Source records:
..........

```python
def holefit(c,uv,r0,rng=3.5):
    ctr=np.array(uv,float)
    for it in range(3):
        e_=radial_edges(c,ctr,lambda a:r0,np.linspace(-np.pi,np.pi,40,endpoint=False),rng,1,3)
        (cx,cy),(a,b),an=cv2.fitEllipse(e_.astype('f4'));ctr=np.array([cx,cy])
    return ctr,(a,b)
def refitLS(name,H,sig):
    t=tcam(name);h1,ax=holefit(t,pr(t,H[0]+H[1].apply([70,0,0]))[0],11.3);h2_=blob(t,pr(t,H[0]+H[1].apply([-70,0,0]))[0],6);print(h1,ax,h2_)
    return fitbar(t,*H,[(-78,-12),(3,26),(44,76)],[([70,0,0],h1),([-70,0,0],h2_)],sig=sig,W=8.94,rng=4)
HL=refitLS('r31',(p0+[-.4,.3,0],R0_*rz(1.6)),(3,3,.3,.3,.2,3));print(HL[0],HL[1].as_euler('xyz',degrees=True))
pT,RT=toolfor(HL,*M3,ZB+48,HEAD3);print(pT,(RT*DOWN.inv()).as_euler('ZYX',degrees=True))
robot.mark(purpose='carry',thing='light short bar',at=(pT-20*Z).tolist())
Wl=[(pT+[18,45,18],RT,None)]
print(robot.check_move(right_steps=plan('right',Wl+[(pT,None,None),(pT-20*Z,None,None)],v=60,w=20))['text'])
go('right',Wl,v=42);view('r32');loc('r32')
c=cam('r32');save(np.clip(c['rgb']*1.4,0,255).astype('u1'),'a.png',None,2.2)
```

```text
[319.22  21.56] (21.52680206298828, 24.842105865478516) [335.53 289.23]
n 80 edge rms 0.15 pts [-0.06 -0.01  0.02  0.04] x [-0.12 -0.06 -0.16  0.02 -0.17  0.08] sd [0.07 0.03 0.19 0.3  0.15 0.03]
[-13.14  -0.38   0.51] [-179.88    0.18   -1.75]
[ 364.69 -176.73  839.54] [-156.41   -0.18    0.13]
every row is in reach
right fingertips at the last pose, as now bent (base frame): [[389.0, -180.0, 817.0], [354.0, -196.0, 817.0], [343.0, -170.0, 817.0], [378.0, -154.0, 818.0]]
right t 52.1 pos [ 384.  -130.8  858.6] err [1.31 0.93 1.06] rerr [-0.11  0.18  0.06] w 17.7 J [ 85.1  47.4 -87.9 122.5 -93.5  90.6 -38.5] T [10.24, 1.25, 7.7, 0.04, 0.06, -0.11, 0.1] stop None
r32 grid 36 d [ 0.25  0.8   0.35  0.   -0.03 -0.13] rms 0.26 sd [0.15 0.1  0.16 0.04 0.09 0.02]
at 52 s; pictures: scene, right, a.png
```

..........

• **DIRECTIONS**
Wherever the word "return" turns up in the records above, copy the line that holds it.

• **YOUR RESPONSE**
    return ctr,(a,b)
    return fitbar(t,*H,[(-78,-12),(3,26),(44,76)],[([70,0,0],h1),([-70,0,0],h2_)],sig=sig,W=8.94,rng=4)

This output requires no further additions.